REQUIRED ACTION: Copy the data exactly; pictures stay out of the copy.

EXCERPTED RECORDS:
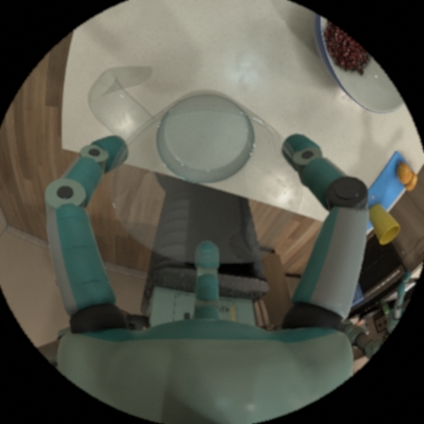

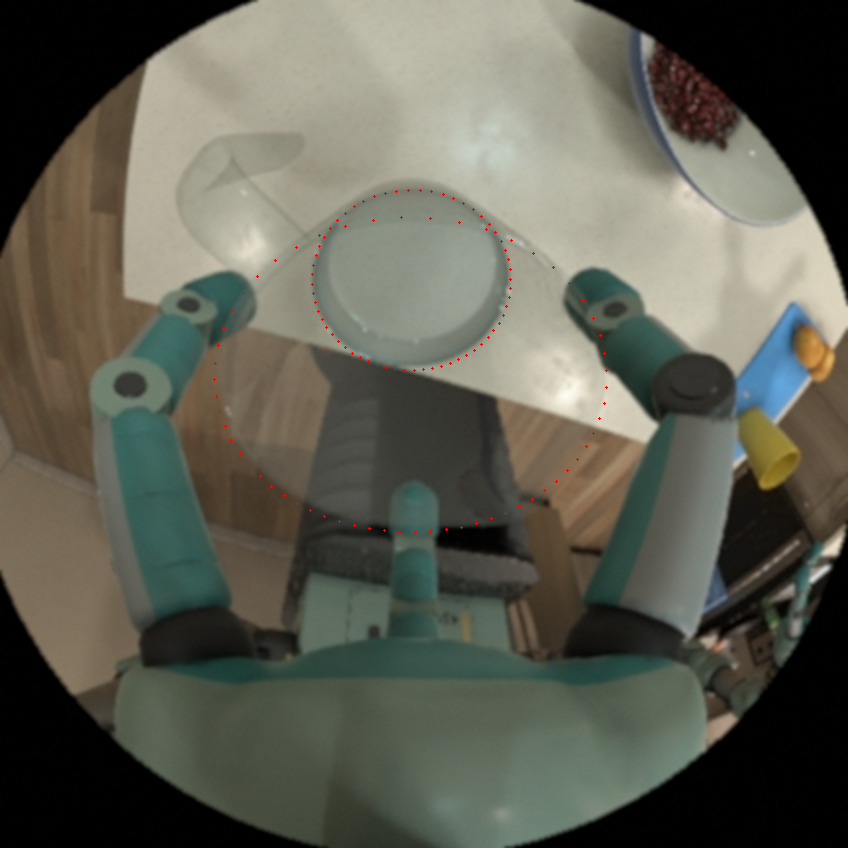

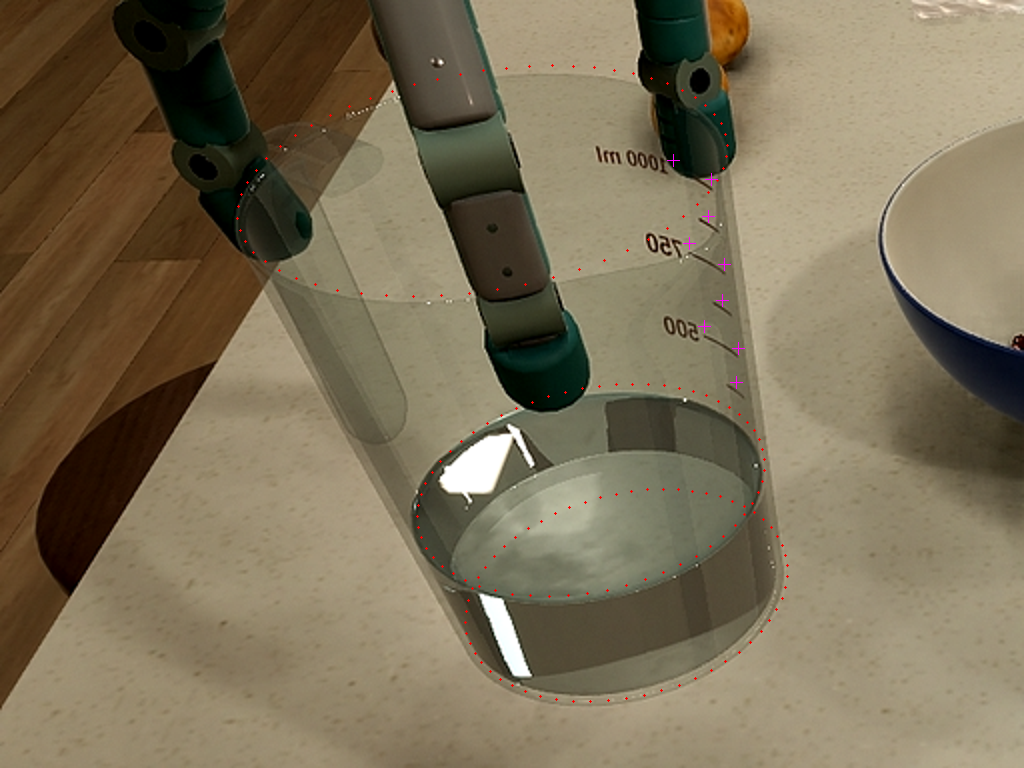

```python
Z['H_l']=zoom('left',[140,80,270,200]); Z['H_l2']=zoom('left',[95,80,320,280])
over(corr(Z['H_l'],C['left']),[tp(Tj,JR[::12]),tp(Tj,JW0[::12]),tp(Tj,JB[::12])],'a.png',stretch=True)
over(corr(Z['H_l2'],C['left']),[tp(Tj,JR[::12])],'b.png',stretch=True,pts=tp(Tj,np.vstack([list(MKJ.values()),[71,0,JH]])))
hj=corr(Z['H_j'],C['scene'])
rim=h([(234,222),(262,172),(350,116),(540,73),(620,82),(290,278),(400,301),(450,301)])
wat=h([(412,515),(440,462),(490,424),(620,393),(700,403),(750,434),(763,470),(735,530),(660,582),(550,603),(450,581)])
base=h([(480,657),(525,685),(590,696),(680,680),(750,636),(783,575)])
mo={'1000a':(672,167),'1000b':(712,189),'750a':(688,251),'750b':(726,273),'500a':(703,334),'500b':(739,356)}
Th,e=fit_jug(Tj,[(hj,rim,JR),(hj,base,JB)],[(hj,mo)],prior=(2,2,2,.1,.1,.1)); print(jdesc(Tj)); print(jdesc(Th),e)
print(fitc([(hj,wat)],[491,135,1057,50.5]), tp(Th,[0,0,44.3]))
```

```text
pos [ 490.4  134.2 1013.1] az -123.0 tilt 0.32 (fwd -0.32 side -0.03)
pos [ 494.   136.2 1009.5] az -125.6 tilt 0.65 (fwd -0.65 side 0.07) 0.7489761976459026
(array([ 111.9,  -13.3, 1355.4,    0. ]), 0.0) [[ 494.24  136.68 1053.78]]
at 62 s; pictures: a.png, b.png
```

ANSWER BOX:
```python
Z['H_l']=zoom('left',[140,80,270,200]); Z['H_l2']=zoom('left',[95,80,320,280])
over(corr(Z['H_l'],C['left']),[tp(Tj,JR[::12]),tp(Tj,JW0[::12]),tp(Tj,JB[::12])],'a.png',stretch=True)
over(corr(Z['H_l2'],C['left']),[tp(Tj,JR[::12])],'b.png',stretch=True,pts=tp(Tj,np.vstack([list(MKJ.values()),[71,0,JH]])))
hj=corr(Z['H_j'],C['scene'])
rim=h([(234,222),(262,172),(350,116),(540,73),(620,82),(290,278),(400,301),(450,301)])
wat=h([(412,515),(440,462),(490,424),(620,393),(700,403),(750,434),(763,470),(735,530),(660,582),(550,603),(450,581)])
base=h([(480,657),(525,685),(590,696),(680,680),(750,636),(783,575)])
mo={'1000a':(672,167),'1000b':(712,189),'750a':(688,251),'750b':(726,273),'500a':(703,334),'500b':(739,356)}
Th,e=fit_jug(Tj,[(hj,rim,JR),(hj,base,JB)],[(hj,mo)],prior=(2,2,2,.1,.1,.1)); print(jdesc(Tj)); print(jdesc(Th),e)
print(fitc([(hj,wat)],[491,135,1057,50.5]), tp(Th,[0,0,44.3]))
```

```text
pos [ 490.4  134.2 1013.1] az -123.0 tilt 0.32 (fwd -0.32 side -0.03)
pos [ 494.   136.2 1009.5] az -125.6 tilt 0.65 (fwd -0.65 side 0.07) 0.7489761976459026
(array([ 111.9,  -13.3, 1355.4,    0. ]), 0.0) [[ 494.24  136.68 1053.78]]
at 62 s; pictures: a.png, b.png
```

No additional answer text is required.